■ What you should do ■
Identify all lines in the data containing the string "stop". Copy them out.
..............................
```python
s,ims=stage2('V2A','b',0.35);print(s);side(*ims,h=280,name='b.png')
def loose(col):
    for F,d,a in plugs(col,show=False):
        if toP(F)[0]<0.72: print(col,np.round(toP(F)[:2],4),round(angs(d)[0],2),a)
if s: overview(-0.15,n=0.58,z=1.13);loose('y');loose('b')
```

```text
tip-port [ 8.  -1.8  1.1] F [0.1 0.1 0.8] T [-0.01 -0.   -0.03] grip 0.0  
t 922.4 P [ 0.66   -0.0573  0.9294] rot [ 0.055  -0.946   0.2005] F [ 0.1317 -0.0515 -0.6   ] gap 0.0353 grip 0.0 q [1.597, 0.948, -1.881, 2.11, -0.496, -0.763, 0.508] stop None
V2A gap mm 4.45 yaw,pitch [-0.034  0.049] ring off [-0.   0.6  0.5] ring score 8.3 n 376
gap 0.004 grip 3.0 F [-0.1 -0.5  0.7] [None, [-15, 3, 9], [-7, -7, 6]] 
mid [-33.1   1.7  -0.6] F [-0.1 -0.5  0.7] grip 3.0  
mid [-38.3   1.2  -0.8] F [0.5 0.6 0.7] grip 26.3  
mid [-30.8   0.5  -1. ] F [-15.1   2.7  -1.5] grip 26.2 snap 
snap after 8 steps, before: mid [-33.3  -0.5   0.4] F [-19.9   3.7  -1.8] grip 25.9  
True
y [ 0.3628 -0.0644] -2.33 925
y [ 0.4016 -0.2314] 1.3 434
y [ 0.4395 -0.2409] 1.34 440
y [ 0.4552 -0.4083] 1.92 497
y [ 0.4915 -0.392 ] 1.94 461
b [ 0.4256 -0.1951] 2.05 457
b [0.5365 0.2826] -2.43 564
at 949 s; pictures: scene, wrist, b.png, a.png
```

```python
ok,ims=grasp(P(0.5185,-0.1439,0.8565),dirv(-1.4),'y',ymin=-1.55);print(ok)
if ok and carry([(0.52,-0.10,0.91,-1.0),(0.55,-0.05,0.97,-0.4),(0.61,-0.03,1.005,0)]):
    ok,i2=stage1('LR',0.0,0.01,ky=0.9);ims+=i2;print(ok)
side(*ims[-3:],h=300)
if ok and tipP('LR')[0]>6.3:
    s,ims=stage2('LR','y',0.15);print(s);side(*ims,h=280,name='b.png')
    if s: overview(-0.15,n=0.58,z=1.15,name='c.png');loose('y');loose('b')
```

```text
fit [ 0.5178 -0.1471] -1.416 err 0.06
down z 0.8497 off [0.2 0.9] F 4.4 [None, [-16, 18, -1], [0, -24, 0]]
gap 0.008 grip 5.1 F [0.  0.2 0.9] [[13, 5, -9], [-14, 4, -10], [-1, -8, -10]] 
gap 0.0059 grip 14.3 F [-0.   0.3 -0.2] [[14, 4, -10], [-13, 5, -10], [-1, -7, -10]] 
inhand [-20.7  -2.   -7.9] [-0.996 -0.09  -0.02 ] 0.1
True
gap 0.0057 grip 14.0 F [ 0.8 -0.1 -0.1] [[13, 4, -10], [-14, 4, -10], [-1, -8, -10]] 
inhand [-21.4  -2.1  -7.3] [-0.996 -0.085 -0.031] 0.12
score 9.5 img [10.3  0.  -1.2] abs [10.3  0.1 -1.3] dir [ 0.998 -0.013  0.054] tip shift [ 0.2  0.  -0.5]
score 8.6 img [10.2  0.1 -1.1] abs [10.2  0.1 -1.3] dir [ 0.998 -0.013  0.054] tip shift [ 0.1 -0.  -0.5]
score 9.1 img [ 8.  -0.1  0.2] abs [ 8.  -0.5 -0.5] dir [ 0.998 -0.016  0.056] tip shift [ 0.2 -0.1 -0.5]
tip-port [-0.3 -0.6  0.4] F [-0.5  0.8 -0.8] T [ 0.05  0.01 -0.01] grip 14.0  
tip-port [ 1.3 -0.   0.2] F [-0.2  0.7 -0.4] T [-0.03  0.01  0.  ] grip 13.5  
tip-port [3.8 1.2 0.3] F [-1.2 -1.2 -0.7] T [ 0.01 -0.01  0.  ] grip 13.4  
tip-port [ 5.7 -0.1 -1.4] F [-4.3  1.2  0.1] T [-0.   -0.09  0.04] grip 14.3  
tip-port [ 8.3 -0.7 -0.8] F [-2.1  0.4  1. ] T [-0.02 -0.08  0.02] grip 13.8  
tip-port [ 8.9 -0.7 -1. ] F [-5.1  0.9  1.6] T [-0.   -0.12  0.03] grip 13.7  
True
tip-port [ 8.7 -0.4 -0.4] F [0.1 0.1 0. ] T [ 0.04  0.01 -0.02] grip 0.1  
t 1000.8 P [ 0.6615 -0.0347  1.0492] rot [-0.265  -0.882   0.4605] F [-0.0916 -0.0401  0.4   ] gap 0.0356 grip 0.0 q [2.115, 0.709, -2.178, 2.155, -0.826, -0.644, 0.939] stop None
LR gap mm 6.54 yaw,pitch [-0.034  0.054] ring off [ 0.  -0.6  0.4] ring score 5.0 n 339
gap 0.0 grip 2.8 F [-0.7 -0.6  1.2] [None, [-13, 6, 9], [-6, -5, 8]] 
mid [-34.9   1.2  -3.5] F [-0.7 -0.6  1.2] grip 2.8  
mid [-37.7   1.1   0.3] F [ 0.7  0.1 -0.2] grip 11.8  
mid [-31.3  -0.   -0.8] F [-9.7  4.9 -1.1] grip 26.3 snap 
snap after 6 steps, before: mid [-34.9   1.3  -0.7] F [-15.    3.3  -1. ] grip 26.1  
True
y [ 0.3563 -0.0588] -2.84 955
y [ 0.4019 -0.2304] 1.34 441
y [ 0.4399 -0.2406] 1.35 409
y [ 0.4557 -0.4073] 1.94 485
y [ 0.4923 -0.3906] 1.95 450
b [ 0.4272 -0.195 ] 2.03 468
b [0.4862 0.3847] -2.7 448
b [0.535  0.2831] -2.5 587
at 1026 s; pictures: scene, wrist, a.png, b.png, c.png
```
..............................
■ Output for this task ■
t 922.4 P [ 0.66   -0.0573  0.9294] rot [ 0.055  -0.946   0.2005] F [ 0.1317 -0.0515 -0.6   ] gap 0.0353 grip 0.0 q [1.597, 0.948, -1.881, 2.11, -0.496, -0.763, 0.508] stop None
t 1000.8 P [ 0.6615 -0.0347  1.0492] rot [-0.265  -0.882   0.4605] F [-0.0916 -0.0401  0.4   ] gap 0.0356 grip 0.0 q [2.115, 0.709, -2.178, 2.155, -0.826, -0.644, 0.939] stop None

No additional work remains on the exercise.